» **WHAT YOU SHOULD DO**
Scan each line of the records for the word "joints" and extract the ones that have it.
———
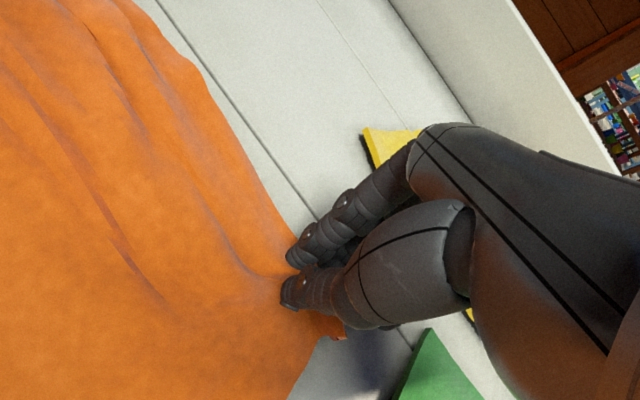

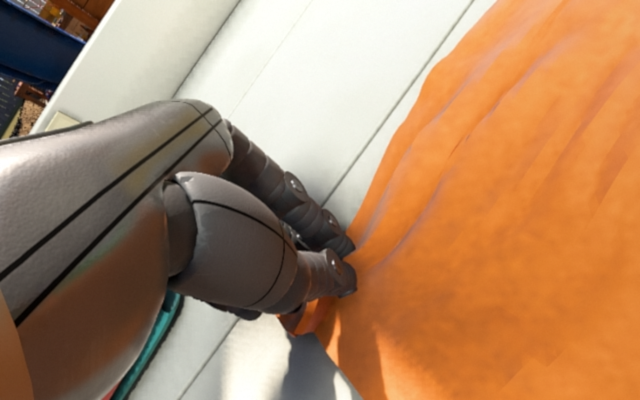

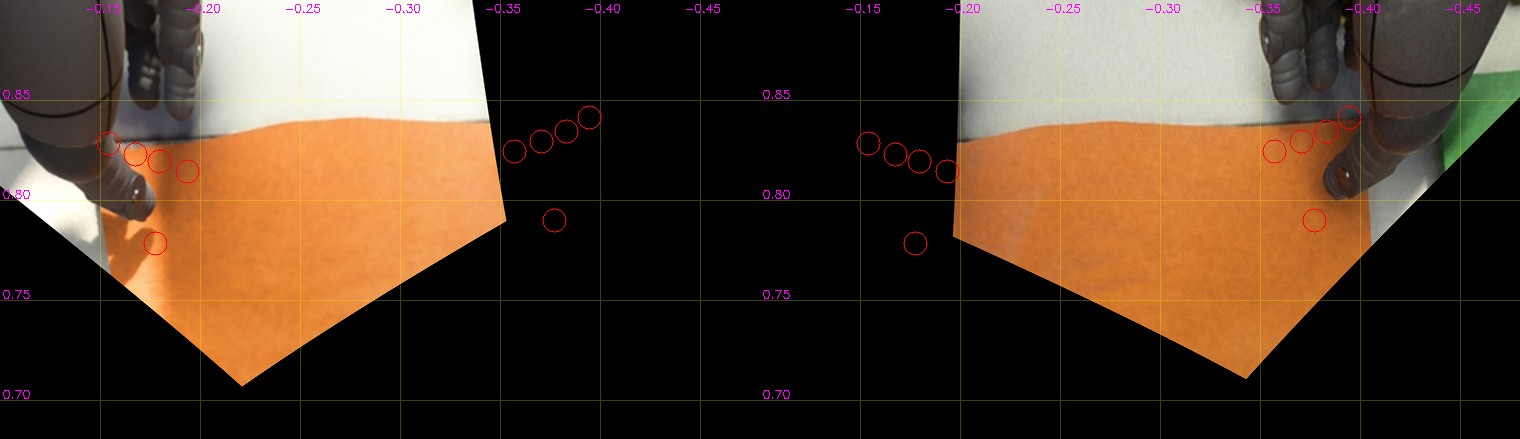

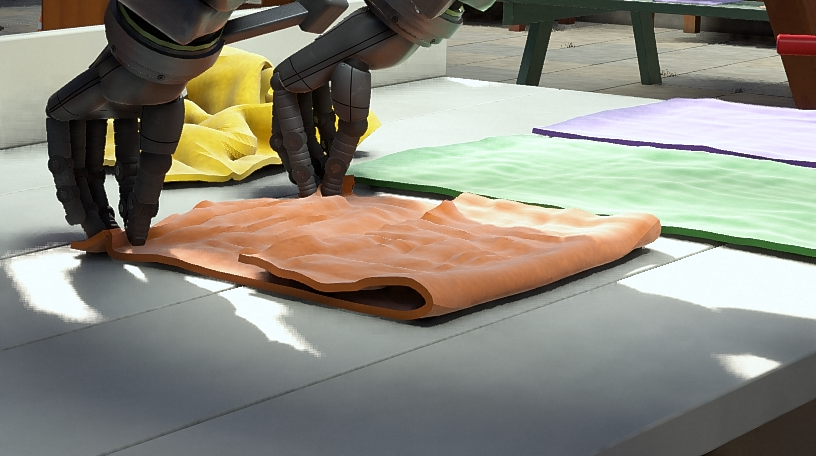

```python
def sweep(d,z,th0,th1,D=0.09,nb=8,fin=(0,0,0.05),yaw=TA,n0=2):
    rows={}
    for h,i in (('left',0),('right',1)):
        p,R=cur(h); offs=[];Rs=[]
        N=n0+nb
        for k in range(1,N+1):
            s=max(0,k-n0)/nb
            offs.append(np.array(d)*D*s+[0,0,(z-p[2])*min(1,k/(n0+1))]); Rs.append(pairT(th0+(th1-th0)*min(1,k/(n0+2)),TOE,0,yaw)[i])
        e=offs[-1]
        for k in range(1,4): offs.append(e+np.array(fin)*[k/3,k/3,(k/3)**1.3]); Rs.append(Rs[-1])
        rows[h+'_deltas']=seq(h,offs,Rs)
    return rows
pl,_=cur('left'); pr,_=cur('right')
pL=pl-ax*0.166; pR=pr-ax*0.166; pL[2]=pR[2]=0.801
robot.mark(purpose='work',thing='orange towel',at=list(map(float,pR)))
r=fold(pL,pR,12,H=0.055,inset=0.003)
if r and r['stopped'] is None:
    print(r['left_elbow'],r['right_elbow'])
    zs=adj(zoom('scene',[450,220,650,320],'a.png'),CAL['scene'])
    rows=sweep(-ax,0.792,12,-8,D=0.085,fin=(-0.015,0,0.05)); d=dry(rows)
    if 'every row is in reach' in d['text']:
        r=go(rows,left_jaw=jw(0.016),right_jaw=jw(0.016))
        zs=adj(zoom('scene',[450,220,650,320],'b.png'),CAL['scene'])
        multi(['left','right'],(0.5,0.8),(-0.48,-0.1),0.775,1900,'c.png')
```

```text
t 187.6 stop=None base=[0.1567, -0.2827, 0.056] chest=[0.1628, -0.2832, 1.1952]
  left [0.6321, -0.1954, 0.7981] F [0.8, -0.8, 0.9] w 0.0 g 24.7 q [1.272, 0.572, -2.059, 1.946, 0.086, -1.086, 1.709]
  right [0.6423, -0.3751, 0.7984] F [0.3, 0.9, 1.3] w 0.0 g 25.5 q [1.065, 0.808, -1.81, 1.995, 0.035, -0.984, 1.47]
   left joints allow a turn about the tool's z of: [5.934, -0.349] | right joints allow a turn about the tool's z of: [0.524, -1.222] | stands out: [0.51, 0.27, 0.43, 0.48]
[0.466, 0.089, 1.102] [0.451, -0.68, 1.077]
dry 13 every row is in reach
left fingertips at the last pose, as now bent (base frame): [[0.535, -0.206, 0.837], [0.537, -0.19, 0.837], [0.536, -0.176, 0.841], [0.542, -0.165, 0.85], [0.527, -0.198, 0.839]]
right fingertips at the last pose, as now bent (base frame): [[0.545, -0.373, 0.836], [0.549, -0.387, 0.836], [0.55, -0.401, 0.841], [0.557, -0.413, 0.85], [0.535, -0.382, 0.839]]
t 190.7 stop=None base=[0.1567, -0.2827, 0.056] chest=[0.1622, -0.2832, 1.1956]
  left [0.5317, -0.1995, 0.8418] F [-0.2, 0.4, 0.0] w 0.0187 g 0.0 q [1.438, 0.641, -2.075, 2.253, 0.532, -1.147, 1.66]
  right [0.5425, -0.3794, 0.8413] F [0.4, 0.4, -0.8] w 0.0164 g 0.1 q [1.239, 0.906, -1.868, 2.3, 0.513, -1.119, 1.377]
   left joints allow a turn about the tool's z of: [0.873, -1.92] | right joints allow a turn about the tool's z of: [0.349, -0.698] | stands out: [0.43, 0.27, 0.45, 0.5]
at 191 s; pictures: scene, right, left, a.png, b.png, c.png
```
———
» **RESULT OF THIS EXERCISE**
   left joints allow a turn about the tool's z of: [5.934, -0.349] | right joints allow a turn about the tool's z of: [0.524, -1.222] | stands out: [0.51, 0.27, 0.43, 0.48]
   left joints allow a turn about the tool's z of: [0.873, -1.92] | right joints allow a turn about the tool's z of: [0.349, -0.698] | stands out: [0.43, 0.27, 0.45, 0.5]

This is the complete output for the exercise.